Venous thromboembolism is frequent in chronic myeloproliferative neoplasms (MPN). The current strategy for its management includes cytoreductive therapy and antithrombotic prophylaxis, but many issues remain uncertain. In this review, the risk factors and prevention of recurrences will be discussed.

Recent findings

Around one-third of patients with polycythemia vera and essential thrombocythemia experience a major thrombosis at diagnosis or during follow-up. According to the European Leukemia Net guidelines, these patients must be included in the high-risk group for thrombotic recurrence and should be treated with cytoreduction and antiplatelet or anticoagulant drugs in the presence of arterial or venous thrombosis, respectively. Despite this treatment, the annual incidence of recurrence after the first venous thrombosis varies from 4.2 to 6.5% on vitamin K-antagonists and is doubled after discontinuation.
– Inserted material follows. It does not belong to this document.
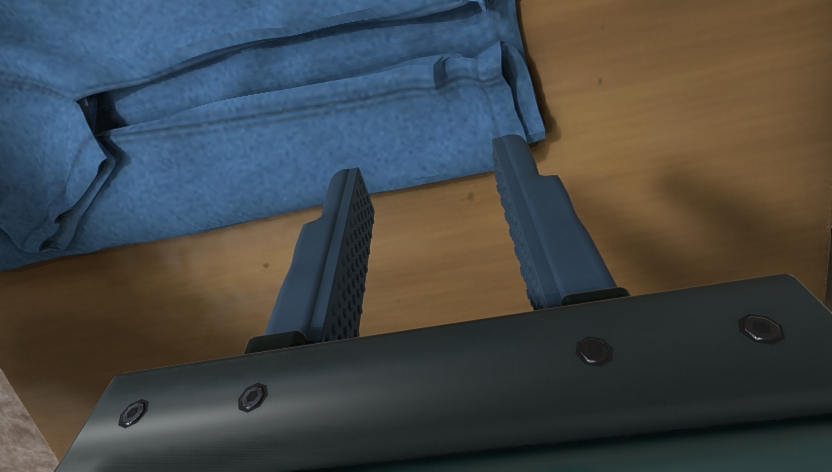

The highest incidence of recurrence occurs after cerebral and hepatic vein thrombosis (8.8 and 8 per 100 pt-years, respectively). The occurrence of major bleeding on vitamin K-antagonists is similar to a non-MPN population and accounts for a rate of 1.8–2.4 per 100 pt-years.

Summary

After venous thrombosis, the incidence of recurrence in MPN remains elevated, which suggested there was a need to review the current recommendations of primary and secondary prophylaxis.